Shop theft and the abuse of shop workers has become an endemic problem for Britain’s high streets with many shop workers victimised in the same communities where they live. The Government is set to introduce a new law to protect shop workers from this vile abuse. Record levels of shop theft have been driven not just by organised crime gangs but drug addiction for some prolific offenders and opportunism for others. 
  
The new Tackling Retail Crime Together Strategy will bring together multiple sources of data from industry and policing to create a single avenue for intelligence to help better target and respond to perpetrators. Police and retailers will also team up with security firms and local communities to locate the highest harm areas and identify the role that offender management programmes can play in breaking the cycle of crime for repeat offenders.   
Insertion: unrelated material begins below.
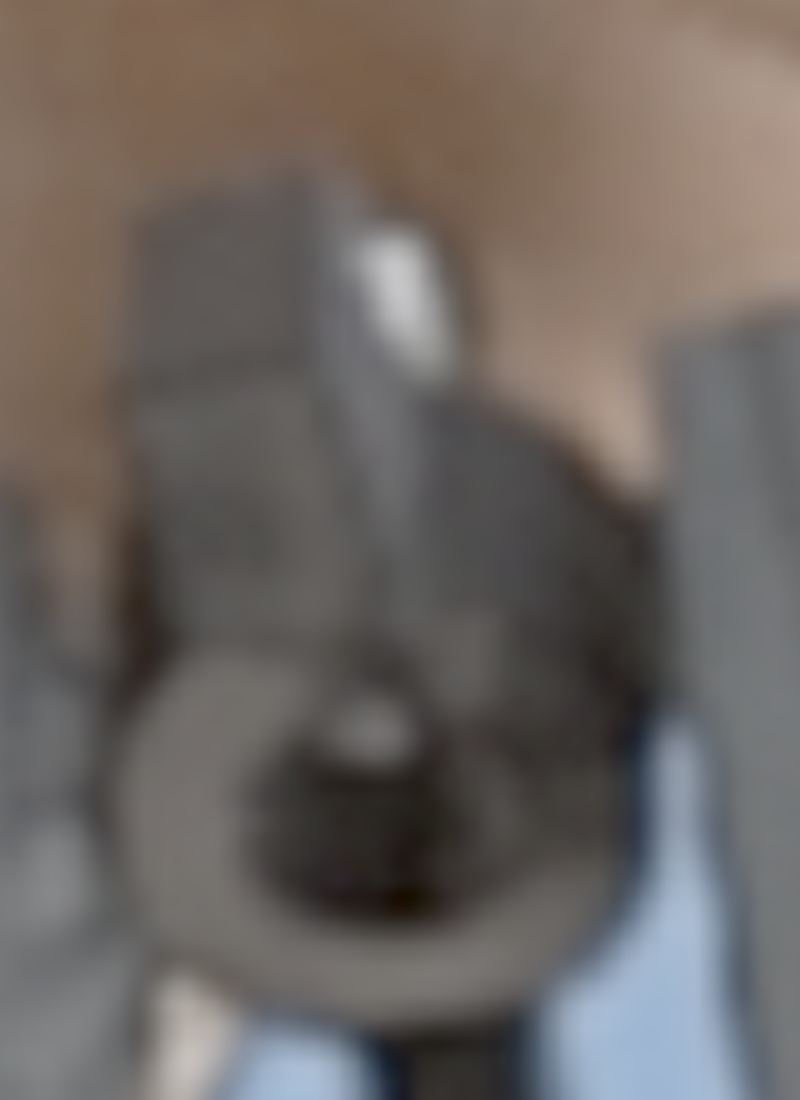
Paddy Lillis – Usdaw general secretary says: “This initiative represents the change we need, with cross-government working and co-ordination between the police and retail industry. Usdaw has long campaigned for legislative measures to combat the growing problem of retail crime, theft from shops and the abuse of retail staff. 

“We now look forward to a much-needed protection of retail workers’ law; ending the indefensible £200 threshold for prosecuting shoplifters, which has effectively become an open invitation to retail criminals; and funding for more uniformed officer patrols in shopping areas, along with Criminal Behaviour Orders. 

“These crucial measures will be delivered by the Labour Government through the Crime and Policing Bill. They demonstrate the Government’s commitment to protecting shop workers and stemming rising theft from shops, with official figures showing that shoplifting has more than doubled since the pandemic and rose by 20% last year. This initiative shows that our members can also look forward to much-needed enforcement of the law to tackle retail crime.”

Notes for editors:

Usdaw (Union of Shop, Distributive and Allied Workers) is one of the fastest growing unions in the TUC and the UK's fifth biggest trade union with around 360,000 members. Most Usdaw members work in the retail sector, but the union also has many members in transport, distribution, food manufacturing, chemical industry and other trades www.usdaw.org.uk

The Tackling Retail Crime Together Strategy: https://tacklingretailcrime.co.uk/wp-content/uploads/2025/07/Tackling-Retail-Crime-Together-July-25-web.pdf

Crime in England and Wales statistics show that in the year to March 2021 (during the pandemic), there were 228,250 police-recorded incidents of shoplifting. Latest statistics show a rise of 127% since then to 516,971 in 2024.

Usdaw’s annual survey of 9,481 retail staff found that in the last twelve months:

• 77% experienced verbal abuse.

• 53% were threatened by a customer.

• 10% were assaulted.

Full report: www.usdaw.org.uk/FFFReport2024

Crime and Policing Bill: https://bills.parliament.uk/bills/3938

Usdaw’s Freedom From Fear Campaign seeks to prevent violence, threats and abuse against workers by engaging the public, shop workers and the Government. www.usdaw.org.uk/Campaigns/Freedom-From-Fear

For Usdaw press releases visit: www.usdaw.org.uk/news and you can follow us on Bluesky @usdawunion.bsky.social and Twitter/X @UsdawUnion

Summary

Retail trade union Usdaw has welcomed the Home Secretary launching a nationwide blitz on town centre crime and anti-social behaviour as part of the Government’s Plan for Change. Police, retailers and local councils will join forces across 500 town centres to help tackle crime on our high streets.